Biology dergisinde yayımlanan araştırma, bu fosillerin antik tümörlerin yapısını incelemek için kullanılabileceğini ve kanserin evrimsel geçmişini anlamaya katkı sunarak yeni tedavilerin geliştirilmesine zemin hazırlayabileceğini ortaya koyuyor.
ARU’da onkolog olan Prof. Justin Stebbing’e göre bu fikir, 2016 yılında Romanya’da çene kemiğinde tümör bulunan yeni bir dinozor fosilinin keşfiyle doğdu.
Yaklaşık 66-70 milyon yıl önce Romanya’daki Hateg Havzası’nda yaşamış Telmatosaurus transsylvanicus adlı otçul türe ait kalıntılarda, insanlarda da görülebilen “ameloblastoma” adlı iyi huylu bir çene tümörü tespit edildi.
“Kanserin yapısını anlamak için milyonlarca yıl öncesine bakıyoruz”
Imperial College’dan Dr. Biancastella Cereser, “Bu tümörün insan kanserleriyle paralellik gösterip göstermediğini görmek istedik,” dedi. Ardından aralarında Sri Lanka’daki Kelaniya Üniversitesi’nden Prof. Pramodh Chandrasinghe’nin de yer aldığı bir ekip kuruldu.
Fosil Romanya’dan alındıktan sonra, çok ince bir matkapla delinerek gelişmiş bir elektron mikroskobuyla incelendi. Fosilleşmiş kemiklerde, kırmızı kan hücrelerine (eritrosit) benzeyen düşük yoğunluklu yapılar tespit edildi.
Prof.

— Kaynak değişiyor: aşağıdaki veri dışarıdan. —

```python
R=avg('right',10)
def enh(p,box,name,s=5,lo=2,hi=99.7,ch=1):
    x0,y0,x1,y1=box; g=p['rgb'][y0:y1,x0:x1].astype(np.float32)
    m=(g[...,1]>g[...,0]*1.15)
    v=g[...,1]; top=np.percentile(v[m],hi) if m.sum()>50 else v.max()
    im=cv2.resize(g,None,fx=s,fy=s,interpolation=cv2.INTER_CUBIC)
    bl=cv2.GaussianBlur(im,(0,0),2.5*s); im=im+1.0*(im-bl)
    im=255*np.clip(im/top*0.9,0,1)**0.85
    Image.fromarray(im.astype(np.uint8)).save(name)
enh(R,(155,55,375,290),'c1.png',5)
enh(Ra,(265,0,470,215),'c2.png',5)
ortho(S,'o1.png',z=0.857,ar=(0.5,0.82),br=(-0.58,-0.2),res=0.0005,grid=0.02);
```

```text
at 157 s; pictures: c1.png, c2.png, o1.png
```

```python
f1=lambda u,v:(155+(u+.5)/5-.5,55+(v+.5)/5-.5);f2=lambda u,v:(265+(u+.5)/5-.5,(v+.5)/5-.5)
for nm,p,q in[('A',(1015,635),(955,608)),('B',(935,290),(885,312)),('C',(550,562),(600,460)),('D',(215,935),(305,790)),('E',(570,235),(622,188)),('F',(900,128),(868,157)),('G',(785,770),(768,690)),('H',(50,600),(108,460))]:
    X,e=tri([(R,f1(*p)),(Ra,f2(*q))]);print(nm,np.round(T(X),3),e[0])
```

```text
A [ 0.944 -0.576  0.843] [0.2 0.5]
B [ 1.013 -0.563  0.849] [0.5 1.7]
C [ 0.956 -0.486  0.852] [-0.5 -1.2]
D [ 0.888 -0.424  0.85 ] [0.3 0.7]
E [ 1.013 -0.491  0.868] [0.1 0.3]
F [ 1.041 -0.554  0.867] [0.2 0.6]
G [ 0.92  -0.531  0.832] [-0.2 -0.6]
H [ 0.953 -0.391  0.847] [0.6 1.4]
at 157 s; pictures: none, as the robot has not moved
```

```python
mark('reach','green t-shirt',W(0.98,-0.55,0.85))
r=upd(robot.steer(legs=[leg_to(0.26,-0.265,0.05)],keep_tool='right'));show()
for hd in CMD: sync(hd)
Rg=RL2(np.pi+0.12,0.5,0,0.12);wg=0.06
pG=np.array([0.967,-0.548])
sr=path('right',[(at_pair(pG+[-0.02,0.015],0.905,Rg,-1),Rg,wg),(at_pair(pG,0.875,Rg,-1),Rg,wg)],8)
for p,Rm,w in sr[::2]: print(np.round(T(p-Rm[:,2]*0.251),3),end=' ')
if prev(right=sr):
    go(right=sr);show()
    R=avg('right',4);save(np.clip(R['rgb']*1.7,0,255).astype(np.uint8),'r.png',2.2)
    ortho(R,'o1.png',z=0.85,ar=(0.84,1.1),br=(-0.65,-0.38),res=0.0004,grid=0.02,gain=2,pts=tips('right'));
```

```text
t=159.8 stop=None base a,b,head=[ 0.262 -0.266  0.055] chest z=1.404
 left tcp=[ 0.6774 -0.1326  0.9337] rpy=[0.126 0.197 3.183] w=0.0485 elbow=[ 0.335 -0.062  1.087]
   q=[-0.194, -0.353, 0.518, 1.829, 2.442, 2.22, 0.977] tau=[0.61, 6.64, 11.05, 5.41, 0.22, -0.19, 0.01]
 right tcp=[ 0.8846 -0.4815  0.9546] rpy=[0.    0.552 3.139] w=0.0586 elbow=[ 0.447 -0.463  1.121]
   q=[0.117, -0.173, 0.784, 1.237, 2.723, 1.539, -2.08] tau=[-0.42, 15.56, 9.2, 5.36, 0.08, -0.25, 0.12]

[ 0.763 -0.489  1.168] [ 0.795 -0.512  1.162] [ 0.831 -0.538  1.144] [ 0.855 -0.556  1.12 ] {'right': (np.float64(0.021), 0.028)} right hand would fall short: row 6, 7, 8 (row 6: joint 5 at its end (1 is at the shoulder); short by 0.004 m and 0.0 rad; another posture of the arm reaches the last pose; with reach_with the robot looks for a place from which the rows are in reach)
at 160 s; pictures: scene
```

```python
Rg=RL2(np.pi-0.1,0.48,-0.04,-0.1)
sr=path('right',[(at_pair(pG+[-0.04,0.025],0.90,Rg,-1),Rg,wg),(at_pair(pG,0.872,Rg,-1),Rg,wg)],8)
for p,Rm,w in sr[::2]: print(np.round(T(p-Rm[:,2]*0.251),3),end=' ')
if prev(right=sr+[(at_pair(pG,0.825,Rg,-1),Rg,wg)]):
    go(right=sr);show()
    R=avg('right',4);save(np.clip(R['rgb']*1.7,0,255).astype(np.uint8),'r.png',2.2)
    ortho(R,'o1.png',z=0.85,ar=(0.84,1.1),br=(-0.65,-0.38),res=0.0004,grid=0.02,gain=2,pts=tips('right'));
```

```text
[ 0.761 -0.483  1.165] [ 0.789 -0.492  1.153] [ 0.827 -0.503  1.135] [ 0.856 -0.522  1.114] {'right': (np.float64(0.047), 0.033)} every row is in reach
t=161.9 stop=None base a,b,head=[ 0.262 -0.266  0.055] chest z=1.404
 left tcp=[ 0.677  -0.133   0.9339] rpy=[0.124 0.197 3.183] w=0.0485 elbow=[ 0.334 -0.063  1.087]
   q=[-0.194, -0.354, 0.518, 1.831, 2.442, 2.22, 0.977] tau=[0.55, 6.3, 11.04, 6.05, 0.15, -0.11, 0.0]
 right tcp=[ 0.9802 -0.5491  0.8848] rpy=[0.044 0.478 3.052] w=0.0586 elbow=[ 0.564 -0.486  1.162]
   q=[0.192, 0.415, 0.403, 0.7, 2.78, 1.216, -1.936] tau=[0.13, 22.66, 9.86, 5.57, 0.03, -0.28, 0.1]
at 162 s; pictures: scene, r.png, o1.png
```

Stebbing, bu bulgunun, sadece iskelet değil, aynı zamanda yumuşak dokuların da korunabileceğini ve böylece kanserli dokuların antik örneklerinin incelenebileceğini gösterdiğini belirtti:
“Artık kanseri sadece günümüzde insan ve hayvan modellerinde değil, milyonlarca yıl önce nasıl geliştiğini de inceleyebiliyoruz.”
“Jurassic Park’ta olduğu gibi DNA değil, protein kalıntıları bulunabiliyor”
Musk’ın filmindeki gibi dinozor DNA’sının korunarak yeniden canlandırılmasının mümkün olmadığını söyleyen bilim insanları, yine de fosillerde yumuşak dokuların içindeki protein kalıntılarının bozulmadan kalabildiğini belirtiyor.
Prof. Stebbing şunları ekledi:
“Tüm çabamız, kanserin moleküler yapı taşlarını anlamak. Bu yapbozun eksik parçalarını tamamladığımızda, daha etkili tedaviler geliştirebiliriz. Bu araştırma da o yapbozun bir parçası.”